Welcome House grows its services for the developmentally disabled by picking up UCP clients

Welcome House Inc. has jumped 30 percent in revenue in the past few months and has brought on new clients, new staff and new vehicles.
It didn’t come without challenges, but Executive Director Tony Thomas and his staff were up to the task.
The organization provides residential and community services to individuals with developmental disabilities in group homes and supported residential sites in Cuyahoga and Lorain counties.
The sudden growth came about as Welcome House agreed to accept United Cerebral Palsy of Greater Cleveland’s 51 clients in its supported living services program as UCP eliminated the program.
UCP decided to focus more on its vocational services than its independent living program. Now, Welcome House will serve a total of 211 clients, growing from its existing 160. In order to care for these new clients, Welcome House is hiring 100 additional direct support providers, growing its staff to 397 people; and existing sites were expanded from 31 to 45.
Meeting the challenge
The biggest hurdle to overcome was dealing with the anxiety of clients and employees, Thomas says.
Thomas assembled an executive leadership team that met weekly, sometimes twice a week, and dealt with transition and staffing issues, as well as concerns among clients and families — any issue that people wanted to discuss.
“I think as a business you have to set up that kind of process,” he says. “You have to set up a process that says you’re going to commit the time to going over each of those transitional issues.

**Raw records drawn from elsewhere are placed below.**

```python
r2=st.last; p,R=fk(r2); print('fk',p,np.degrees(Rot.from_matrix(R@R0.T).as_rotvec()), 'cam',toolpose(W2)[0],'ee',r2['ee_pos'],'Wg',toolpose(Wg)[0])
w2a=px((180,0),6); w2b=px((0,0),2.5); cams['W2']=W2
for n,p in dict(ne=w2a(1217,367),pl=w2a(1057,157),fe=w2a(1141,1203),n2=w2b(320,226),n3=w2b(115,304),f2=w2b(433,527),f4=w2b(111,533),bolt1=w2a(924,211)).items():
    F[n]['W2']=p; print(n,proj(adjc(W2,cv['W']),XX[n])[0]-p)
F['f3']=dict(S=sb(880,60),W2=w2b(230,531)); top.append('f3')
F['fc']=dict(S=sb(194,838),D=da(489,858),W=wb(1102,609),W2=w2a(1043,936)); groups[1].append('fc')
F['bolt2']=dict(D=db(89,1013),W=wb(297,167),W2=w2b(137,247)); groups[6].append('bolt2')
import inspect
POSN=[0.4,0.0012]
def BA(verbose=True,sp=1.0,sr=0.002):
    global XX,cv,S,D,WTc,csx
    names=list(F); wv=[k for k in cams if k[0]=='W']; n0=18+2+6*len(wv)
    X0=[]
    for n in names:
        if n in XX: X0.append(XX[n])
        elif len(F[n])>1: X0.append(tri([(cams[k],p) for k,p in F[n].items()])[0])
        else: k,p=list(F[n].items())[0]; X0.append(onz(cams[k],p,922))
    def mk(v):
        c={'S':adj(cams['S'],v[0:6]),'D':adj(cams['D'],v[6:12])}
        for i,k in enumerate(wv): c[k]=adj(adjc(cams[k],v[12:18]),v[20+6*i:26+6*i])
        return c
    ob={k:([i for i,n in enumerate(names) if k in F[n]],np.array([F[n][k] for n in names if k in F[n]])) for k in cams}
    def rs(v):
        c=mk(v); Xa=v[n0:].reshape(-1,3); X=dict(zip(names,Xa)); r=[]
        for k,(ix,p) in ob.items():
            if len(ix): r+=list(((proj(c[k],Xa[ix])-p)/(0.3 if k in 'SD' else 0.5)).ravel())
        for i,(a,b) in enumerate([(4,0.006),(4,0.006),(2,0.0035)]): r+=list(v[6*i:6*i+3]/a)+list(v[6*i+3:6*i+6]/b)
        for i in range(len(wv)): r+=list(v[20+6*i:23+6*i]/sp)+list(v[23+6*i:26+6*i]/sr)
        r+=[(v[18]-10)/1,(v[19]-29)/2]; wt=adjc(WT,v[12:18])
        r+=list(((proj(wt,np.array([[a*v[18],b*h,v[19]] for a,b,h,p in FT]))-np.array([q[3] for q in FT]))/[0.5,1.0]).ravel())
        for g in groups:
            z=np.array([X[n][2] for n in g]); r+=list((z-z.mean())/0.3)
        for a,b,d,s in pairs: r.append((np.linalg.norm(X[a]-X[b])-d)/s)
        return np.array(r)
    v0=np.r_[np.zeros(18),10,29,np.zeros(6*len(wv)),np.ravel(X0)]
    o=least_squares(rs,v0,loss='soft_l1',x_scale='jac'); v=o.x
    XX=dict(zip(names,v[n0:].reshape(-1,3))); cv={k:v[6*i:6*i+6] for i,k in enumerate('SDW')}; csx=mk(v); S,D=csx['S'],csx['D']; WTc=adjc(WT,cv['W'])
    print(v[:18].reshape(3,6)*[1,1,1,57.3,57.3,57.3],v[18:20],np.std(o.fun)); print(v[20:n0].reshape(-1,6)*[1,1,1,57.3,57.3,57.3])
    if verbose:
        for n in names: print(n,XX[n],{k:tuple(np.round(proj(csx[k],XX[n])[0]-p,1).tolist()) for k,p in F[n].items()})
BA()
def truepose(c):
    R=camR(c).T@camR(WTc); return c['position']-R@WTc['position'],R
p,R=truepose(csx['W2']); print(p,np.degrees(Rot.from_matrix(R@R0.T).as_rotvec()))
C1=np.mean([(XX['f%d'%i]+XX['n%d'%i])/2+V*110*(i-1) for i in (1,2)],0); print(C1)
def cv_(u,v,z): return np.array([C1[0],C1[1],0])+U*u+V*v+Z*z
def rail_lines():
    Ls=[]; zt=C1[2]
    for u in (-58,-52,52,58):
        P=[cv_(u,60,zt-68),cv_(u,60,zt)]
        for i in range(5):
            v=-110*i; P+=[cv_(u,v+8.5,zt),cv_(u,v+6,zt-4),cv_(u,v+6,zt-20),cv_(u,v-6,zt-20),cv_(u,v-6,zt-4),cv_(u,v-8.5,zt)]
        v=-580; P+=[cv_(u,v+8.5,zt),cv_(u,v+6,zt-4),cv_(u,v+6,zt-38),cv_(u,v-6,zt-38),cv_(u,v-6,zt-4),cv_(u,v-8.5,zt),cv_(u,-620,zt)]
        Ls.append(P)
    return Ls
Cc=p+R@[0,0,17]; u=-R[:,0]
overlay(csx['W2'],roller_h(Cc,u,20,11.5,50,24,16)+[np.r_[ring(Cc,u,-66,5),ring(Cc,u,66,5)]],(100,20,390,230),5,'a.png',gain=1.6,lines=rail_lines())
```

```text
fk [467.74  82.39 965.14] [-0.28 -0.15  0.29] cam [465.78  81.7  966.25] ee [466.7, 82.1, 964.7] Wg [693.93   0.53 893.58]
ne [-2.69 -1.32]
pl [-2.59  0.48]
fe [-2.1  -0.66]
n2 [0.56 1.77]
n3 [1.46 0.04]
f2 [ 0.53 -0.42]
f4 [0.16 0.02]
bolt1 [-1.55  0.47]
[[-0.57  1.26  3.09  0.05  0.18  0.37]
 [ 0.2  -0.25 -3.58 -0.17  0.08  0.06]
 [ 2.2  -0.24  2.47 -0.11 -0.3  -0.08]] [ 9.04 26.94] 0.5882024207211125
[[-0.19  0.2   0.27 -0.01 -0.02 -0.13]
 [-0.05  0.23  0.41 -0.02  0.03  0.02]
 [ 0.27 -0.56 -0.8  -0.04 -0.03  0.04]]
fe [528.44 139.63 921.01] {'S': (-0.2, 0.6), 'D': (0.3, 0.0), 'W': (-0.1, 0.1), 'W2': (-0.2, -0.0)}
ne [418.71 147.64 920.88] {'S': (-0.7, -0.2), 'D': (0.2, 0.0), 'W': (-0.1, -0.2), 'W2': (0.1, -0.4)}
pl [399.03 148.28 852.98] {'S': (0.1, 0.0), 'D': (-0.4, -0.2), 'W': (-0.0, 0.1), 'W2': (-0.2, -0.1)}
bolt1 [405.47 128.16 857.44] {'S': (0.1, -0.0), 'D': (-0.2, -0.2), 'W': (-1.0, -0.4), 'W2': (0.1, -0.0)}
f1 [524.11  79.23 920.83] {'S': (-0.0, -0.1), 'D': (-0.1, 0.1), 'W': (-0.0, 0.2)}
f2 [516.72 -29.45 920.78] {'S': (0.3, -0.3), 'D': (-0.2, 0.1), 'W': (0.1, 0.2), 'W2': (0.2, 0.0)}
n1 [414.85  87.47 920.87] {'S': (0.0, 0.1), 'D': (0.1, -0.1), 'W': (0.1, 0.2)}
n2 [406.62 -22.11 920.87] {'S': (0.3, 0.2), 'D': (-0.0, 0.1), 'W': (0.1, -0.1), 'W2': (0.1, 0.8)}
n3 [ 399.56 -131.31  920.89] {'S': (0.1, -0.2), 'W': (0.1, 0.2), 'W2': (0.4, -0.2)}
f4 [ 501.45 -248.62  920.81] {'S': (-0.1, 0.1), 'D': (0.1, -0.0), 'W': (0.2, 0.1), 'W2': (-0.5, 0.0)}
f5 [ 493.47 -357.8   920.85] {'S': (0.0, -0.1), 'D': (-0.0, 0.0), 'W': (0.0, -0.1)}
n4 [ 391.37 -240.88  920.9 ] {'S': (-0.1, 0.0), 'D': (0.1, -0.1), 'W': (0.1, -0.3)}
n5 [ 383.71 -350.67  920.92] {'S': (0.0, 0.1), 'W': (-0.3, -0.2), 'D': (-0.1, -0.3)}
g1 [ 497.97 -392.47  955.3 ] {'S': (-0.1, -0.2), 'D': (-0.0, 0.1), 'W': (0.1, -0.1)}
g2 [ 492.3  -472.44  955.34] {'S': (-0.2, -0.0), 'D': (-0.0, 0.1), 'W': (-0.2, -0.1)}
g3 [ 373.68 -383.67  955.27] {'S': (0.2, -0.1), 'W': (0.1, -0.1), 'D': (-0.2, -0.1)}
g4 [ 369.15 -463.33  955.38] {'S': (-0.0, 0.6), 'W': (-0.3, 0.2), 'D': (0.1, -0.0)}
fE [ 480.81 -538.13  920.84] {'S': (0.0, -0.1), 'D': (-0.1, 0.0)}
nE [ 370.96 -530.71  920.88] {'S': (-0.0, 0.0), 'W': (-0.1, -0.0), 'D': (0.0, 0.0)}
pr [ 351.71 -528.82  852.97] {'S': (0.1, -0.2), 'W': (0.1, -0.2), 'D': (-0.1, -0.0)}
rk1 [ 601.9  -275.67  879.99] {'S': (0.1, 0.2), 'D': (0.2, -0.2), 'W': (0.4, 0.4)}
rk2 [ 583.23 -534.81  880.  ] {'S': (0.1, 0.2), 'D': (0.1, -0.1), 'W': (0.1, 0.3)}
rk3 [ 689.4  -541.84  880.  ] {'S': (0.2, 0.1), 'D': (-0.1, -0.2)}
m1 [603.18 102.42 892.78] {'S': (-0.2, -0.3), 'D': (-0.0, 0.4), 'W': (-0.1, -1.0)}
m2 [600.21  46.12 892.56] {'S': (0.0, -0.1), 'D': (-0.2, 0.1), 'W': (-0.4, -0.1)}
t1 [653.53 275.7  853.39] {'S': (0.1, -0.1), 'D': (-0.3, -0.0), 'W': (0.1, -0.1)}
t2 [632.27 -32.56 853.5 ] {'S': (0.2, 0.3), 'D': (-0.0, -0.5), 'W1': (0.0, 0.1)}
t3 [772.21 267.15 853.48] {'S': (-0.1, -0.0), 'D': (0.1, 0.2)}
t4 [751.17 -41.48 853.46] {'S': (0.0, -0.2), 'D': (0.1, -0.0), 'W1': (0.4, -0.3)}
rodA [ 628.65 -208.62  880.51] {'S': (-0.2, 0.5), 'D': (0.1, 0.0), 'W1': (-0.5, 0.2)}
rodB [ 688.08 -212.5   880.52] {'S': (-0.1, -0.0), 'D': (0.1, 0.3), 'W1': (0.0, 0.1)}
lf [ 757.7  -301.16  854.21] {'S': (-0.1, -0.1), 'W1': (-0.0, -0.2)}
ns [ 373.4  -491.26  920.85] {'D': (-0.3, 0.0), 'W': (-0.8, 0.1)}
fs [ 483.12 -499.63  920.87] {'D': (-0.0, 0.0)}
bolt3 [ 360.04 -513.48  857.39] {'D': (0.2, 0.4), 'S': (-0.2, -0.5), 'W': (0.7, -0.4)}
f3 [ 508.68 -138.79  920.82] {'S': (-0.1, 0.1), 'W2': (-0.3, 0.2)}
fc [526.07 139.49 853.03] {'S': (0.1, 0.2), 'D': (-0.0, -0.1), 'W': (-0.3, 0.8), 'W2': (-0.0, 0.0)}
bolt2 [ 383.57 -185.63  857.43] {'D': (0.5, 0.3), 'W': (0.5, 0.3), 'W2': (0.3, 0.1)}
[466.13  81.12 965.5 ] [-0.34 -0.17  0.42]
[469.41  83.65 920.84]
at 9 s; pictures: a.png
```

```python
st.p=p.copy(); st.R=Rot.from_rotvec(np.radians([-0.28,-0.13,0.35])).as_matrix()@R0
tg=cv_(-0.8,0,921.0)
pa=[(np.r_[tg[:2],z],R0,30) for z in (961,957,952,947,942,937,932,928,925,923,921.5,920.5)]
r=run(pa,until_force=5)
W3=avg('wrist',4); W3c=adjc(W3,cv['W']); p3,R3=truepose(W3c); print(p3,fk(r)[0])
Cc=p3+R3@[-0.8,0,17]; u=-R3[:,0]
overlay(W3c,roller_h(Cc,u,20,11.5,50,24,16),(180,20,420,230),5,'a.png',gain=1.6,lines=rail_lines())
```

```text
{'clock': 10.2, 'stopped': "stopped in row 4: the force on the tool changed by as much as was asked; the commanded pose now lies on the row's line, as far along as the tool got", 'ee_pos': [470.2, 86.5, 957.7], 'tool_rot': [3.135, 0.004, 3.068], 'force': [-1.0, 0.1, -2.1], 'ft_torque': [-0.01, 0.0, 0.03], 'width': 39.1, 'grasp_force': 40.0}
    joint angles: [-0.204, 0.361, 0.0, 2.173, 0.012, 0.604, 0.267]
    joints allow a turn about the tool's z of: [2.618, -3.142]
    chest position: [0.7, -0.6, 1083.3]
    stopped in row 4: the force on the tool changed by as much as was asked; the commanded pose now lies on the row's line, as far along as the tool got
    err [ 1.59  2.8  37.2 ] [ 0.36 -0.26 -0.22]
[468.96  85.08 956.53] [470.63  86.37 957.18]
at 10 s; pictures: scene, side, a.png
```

Thomas said some UCP staff members had been working with the agency for 15 to 20 years, and some clients have been with UCP for 30 years.
While it was a difficult decision for them, what Thomas decided to do was to try to engage the different levels of the organization by having large-scale meetings at their site.
“We sent our staff to their site to have meetings to try to engage the staff in conversations about pay, benefits and retirement,” he says. “Those came off incredibly well. But if we tried to have that conversation at our office, it wouldn’t have worked.”
Showing concern was important
Thomas said while it is somewhat rare for an executive director to attend these meetings, he showed up to demonstrate his concern.
“I wanted to make sure that I showed that I was concerned about the transition, willing to listen to people, and I wanted to meet some of the new staff,” he says. “I had an HR person there. I had a fiscal staff person there. … If I couldn’t answer the question, somebody else could.
“We also had to say to ourselves that we didn’t think of the anxiety as a negative thing, as people sometimes do. We thought of it as a positive thing. We were willing to make it happen for them.”
The staff even met with clients and families who could not attend the large-scale meetings, offering them an opportunity to discuss the merger.
“The clients really wanted to know if their staff person was going to stay with Welcome House. And what the staff wanted to know was were these clients going to be forced to move. So we were able to reassure them on that,” Thomas says. “My program director, Bobbie Burkey, attended every one of those meetings. She bent over backwards to make this transition happen.”
Growth plans
A new venture in the works called Welcome House Home Health LLC will offer services to families whose members are in their 60s, 70s or 80s and still have a son or daughter with developmental disabilities living at home with them.
It is estimated that there are 2,000 such families in the region.
“It’s not our goal to serve 2,000 families,” Thomas says. “But if I consider the most needy of that group, if we could provide some services to them, that helps their situation and allows us to grow in a different direction.”
While federal, state and local tax dollars supply much of the revenue for Welcome House, the organization has to raise about $350,000 to $500,000 each year to cover additional expenses.
As a result, Thomas spends about 50 to 60 percent of his time on fundraising matters. The group’s major fundraiser, an annual reverse raffle, is run entirely by volunteers. A Family Advisory Council was set up three years ago to coordinate volunteer activities and to conduct the raffle, which raises about $20,000.
“With this wonderful group of families, I selected two people, and it ended up being three, who would comprise a Family Advisory Council. The council really does a great job of getting volunteers to run our fundraising events,” Thomas says.